Эффект от этих немногих слов был невероятным. Только юный художник постарался добродушно рассмеяться, господин же Хильдебрандт с каменно-холодным лицом решил почистить рукав, студенты закашлялись и принялись неприлично громко использовать носовые платки, госпожа Хильдебрандт сильно покраснела, что случалось не часто, а асессор Витцнагель просто сбежал за бутербродом. Адвокат в мучительной позе замер на низком кресле и, осмотревшись по сторонам желтым лицом, с испуганной улыбкой пробормотал:

– Но, Боже мой… я… вряд ли способен… не то чтобы… простите меня…

Беспечность на лице Альфреда Лойтнера куда-то пропала. Он приобрел такой вид, как если бы немного покраснел, и, вытянув голову, смотрел в глаза Амры – смущенно, непонимающе испытующе…

Та же, не изменив своей требовательной позы, так же настойчиво продолжала:

– И, Кристиан, ты должен спеть песню, которую сочинит господин Лойтнер, а он будет аккомпанировать тебе на фортепиано; это будет грандиозная и самая эффектная кульминация нашего праздника.

Воцарилась пауза, гнетущая пауза. Затем, однако, совершенно неожиданно произошло удивительное, а именно: словно заразившись, увлекшись, возбудившись, господин Лойтнер сделал шаг вперед и, дрожа от своего рода внезапного восторга, быстро заговорил:

– Боже мой, господин адвокат, я готов, я заявляю о своей готовности что-нибудь для вас сочинить… Вы должны спеть, должны станцевать… Да это единственно возможная кульминация праздника… Вот увидите, вот увидите – это будет лучшее из того, что я сделал и когда-либо сделаю… В красном шелковом детском платьице! Ах, ваша супруга художница, художница, говорю я вам! Иначе ей бы такое и в голову не пришло! Скажите «да», умоляю вас, соглашайтесь! Я такое напишу, такое сделаю, вот увидите…

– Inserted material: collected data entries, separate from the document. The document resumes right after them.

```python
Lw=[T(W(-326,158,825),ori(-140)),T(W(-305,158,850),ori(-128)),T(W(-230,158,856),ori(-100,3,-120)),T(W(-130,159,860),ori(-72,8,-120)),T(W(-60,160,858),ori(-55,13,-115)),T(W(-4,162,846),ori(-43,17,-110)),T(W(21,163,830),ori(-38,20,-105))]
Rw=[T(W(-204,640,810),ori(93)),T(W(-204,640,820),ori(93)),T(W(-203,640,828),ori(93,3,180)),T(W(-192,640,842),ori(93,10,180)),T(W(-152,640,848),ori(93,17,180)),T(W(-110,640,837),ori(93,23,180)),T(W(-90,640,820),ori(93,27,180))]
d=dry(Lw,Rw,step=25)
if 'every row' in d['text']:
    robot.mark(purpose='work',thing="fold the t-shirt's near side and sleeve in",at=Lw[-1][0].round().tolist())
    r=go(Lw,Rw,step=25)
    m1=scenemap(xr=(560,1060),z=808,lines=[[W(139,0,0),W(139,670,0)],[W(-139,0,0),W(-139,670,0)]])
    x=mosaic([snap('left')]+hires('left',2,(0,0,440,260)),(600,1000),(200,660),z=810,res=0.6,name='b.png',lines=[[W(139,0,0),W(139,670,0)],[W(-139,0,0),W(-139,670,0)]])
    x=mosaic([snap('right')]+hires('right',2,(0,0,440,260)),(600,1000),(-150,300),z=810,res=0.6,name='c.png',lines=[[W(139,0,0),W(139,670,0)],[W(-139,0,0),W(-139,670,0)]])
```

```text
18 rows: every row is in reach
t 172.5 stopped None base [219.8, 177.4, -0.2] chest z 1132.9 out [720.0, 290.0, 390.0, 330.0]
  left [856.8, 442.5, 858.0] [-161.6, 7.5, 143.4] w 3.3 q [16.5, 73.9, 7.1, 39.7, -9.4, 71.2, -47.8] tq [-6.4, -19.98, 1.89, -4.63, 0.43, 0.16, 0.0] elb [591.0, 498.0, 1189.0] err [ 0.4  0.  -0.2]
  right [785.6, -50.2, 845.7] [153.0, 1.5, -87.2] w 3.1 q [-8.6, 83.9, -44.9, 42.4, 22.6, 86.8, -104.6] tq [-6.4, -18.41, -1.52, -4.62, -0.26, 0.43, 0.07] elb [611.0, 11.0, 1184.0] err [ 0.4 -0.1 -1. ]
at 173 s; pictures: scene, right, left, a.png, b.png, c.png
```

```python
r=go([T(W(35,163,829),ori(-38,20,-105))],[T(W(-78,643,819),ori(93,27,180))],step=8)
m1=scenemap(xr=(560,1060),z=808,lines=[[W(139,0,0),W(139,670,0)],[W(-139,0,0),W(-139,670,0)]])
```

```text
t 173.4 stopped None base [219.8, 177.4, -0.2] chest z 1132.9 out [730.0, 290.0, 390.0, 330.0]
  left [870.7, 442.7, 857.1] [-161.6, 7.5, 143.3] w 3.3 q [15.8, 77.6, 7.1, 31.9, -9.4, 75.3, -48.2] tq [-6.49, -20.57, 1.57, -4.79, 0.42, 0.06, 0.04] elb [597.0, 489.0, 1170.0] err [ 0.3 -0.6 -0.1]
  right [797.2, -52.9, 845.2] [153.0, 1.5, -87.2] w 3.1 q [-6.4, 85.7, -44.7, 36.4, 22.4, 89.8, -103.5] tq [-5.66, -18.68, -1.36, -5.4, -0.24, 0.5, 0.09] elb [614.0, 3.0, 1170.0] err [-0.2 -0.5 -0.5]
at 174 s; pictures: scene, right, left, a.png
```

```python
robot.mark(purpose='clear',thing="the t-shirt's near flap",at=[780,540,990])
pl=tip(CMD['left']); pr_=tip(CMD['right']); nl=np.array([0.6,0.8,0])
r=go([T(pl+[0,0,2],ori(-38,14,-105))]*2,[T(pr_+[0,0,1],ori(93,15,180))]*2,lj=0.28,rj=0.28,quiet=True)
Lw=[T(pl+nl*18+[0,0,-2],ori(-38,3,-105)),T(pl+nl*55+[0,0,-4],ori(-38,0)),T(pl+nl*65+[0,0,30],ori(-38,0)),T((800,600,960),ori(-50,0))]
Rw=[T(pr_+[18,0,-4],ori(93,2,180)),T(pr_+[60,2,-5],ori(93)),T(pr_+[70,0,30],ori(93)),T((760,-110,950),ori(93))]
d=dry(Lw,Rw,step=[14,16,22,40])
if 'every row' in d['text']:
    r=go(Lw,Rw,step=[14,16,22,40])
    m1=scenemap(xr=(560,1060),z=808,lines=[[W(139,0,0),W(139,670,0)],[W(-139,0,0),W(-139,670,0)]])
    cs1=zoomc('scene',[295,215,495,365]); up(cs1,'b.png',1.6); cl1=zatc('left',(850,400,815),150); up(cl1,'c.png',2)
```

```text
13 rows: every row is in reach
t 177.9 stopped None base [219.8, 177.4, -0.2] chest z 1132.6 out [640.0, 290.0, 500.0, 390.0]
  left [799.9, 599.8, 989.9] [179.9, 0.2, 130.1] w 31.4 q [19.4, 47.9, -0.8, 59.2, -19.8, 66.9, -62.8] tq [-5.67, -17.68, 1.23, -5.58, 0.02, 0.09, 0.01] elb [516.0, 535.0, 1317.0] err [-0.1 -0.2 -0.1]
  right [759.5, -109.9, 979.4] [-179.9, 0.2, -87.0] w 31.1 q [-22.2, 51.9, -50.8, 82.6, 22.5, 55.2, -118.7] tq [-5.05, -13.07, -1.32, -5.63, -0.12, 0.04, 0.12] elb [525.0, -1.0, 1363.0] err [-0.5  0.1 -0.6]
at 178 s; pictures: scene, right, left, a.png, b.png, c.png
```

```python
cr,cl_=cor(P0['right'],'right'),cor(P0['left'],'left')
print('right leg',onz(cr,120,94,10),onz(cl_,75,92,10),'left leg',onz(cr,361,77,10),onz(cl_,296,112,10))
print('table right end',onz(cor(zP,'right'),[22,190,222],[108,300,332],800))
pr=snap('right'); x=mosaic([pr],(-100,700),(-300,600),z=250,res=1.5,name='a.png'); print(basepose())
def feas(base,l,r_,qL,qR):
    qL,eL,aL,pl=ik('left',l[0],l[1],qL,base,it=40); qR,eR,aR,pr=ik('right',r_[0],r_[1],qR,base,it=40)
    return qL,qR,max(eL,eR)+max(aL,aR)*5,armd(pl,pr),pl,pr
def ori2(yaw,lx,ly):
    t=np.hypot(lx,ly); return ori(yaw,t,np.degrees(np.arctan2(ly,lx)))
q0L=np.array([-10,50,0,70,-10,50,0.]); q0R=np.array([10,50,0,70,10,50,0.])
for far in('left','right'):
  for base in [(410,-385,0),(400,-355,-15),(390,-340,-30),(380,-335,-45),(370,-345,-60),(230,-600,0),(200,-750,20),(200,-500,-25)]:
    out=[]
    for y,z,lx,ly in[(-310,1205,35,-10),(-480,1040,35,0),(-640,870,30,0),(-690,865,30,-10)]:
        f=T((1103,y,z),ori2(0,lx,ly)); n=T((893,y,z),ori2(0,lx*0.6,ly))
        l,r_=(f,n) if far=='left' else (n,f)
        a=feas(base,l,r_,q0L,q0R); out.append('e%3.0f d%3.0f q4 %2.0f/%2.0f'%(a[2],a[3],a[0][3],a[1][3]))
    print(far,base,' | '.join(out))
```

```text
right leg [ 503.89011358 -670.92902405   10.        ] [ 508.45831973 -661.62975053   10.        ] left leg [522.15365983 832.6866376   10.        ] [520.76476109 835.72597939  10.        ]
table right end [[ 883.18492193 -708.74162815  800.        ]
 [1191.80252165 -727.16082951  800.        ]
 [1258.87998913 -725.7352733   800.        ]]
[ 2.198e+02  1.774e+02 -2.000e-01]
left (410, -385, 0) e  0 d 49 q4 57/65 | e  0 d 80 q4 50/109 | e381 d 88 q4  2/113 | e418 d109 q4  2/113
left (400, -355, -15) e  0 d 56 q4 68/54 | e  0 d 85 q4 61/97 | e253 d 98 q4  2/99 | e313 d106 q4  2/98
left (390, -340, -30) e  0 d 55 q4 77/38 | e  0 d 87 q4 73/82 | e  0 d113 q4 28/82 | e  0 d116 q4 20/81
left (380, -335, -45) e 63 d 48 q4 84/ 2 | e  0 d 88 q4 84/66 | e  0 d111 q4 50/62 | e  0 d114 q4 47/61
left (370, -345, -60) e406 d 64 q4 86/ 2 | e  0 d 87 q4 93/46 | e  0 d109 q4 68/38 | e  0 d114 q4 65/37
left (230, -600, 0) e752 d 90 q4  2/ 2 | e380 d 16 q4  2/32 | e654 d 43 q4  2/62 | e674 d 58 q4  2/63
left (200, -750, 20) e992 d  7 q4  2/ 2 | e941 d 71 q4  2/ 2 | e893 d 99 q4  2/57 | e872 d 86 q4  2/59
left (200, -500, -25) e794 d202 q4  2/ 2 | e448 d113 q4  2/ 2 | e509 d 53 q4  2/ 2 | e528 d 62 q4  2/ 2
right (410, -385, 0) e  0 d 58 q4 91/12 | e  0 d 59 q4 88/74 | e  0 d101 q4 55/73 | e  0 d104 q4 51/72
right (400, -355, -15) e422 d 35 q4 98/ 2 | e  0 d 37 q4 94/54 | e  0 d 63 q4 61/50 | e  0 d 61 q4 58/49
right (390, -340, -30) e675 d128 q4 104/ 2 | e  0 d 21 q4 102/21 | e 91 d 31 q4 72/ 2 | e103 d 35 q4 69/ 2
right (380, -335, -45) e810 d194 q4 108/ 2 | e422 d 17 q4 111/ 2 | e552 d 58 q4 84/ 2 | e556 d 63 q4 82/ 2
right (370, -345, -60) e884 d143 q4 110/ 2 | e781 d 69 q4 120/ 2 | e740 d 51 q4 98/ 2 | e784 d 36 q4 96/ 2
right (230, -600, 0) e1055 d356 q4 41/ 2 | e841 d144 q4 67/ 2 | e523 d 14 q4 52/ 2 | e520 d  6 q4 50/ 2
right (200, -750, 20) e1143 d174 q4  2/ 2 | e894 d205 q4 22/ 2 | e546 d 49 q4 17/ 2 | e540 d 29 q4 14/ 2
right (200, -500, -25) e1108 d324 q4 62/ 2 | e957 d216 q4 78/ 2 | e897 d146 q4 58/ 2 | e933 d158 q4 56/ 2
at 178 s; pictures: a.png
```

Тут все разрядилось, все пришло в движение. Из недоброжелательства или вежливости – все навалились на адвоката с просьбами, и госпожа Хильдебрандт зашла так далеко, что голосом Брюнхильды громко-громко сказала:

– Господин адвокат, вы ведь вообще-то веселый, занятный человек!

Однако и сам он, адвокат, нашел теперь слова и, хоть еще слегка желтый, с высоким коэффициентом решительности произнес:

– Но послушайте, господа, что же мне сказать? Я не гожусь, поверьте. У меня мало комического дара, да и помимо того… короче, нет, к сожалению, это невозможно.

Он отпирался с непоколебимым упрямством и поскольку Амра больше не вмешивалась в дискуссию, поскольку она с довольно отсутствующим видом снова откинулась на подушки и поскольку господин Лойтнер тоже больше не сказал ни слова, а лишь с пристальным вниманием уставился на арабески ковра, господину Хильдебрандту удалось направить разговор в другое русло, и скоро общество разошлось, так и не придя к какому-либо решению по последнему вопросу.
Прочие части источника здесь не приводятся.